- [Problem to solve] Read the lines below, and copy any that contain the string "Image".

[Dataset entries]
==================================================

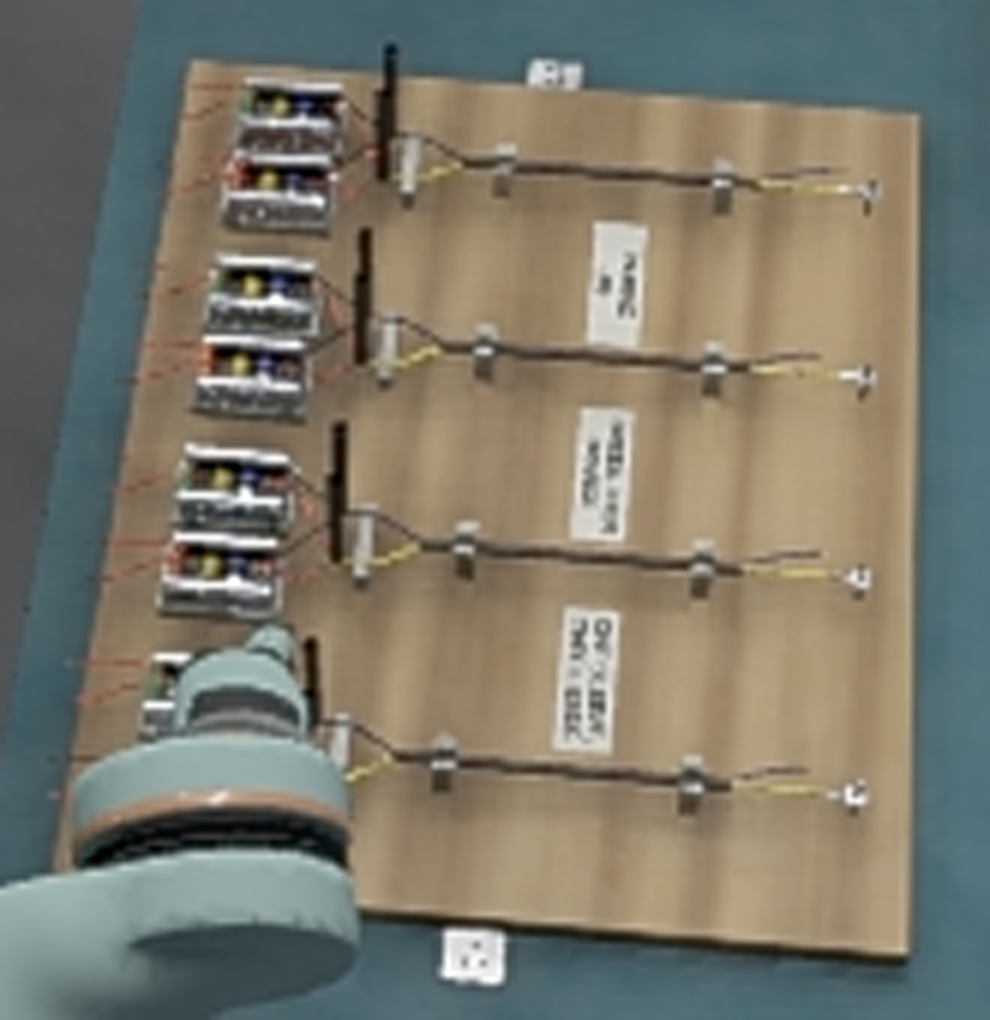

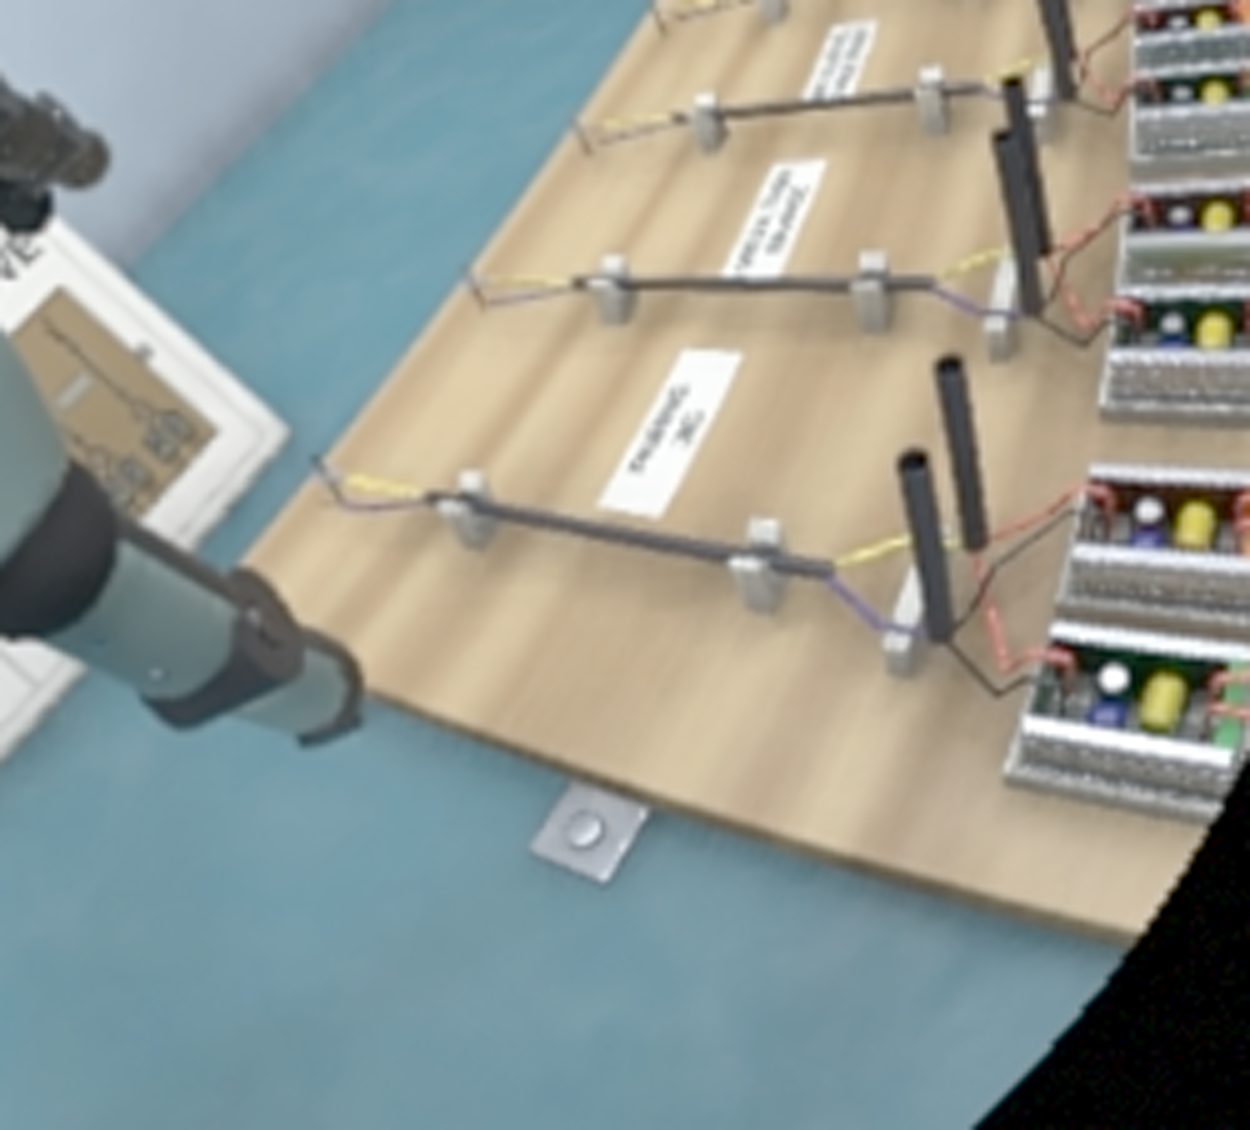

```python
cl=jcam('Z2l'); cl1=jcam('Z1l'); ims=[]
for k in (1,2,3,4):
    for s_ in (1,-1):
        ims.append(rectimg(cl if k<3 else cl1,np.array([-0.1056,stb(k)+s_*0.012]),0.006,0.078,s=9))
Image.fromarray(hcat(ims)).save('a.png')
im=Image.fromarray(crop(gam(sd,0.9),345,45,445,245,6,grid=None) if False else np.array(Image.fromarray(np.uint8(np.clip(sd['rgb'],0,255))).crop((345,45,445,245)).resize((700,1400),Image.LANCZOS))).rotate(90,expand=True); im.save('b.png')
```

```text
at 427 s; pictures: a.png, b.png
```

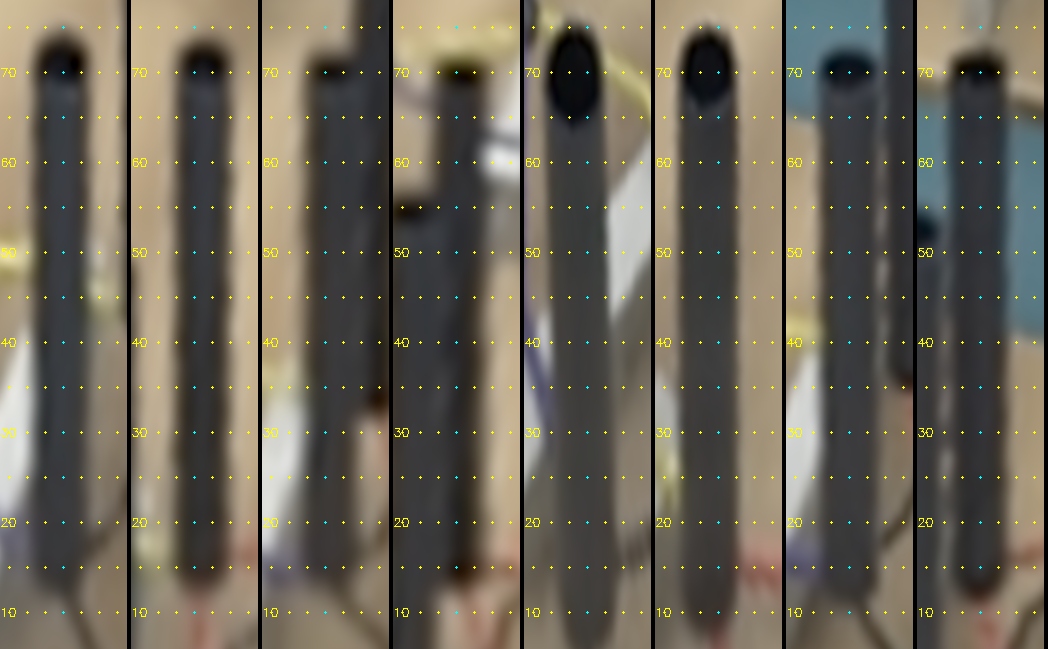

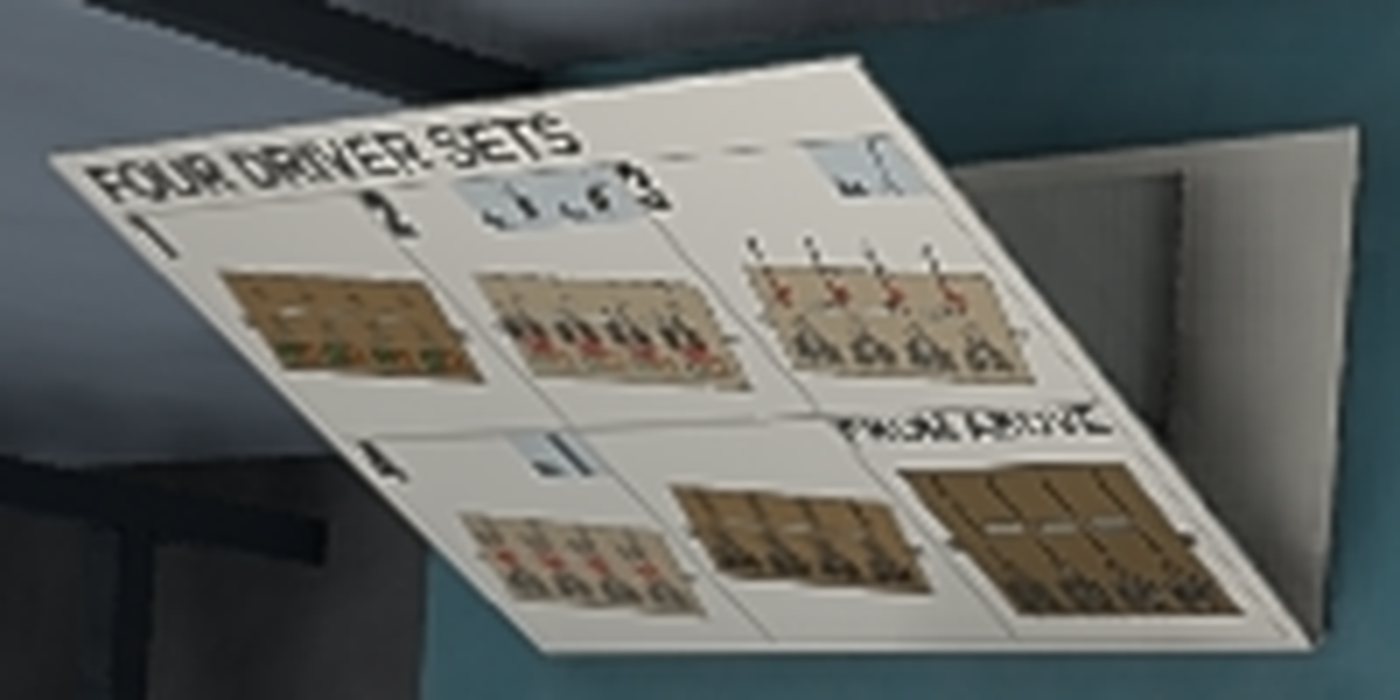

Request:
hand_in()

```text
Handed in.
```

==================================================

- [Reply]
Image.fromarray(hcat(ims)).save('a.png')
im=Image.fromarray(crop(gam(sd,0.9),345,45,445,245,6,grid=None) if False else np.array(Image.fromarray(np.uint8(np.clip(sd['rgb'],0,255))).crop((345,45,445,245)).resize((700,1400),Image.LANCZOS))).rotate(90,expand=True); im.save('b.png')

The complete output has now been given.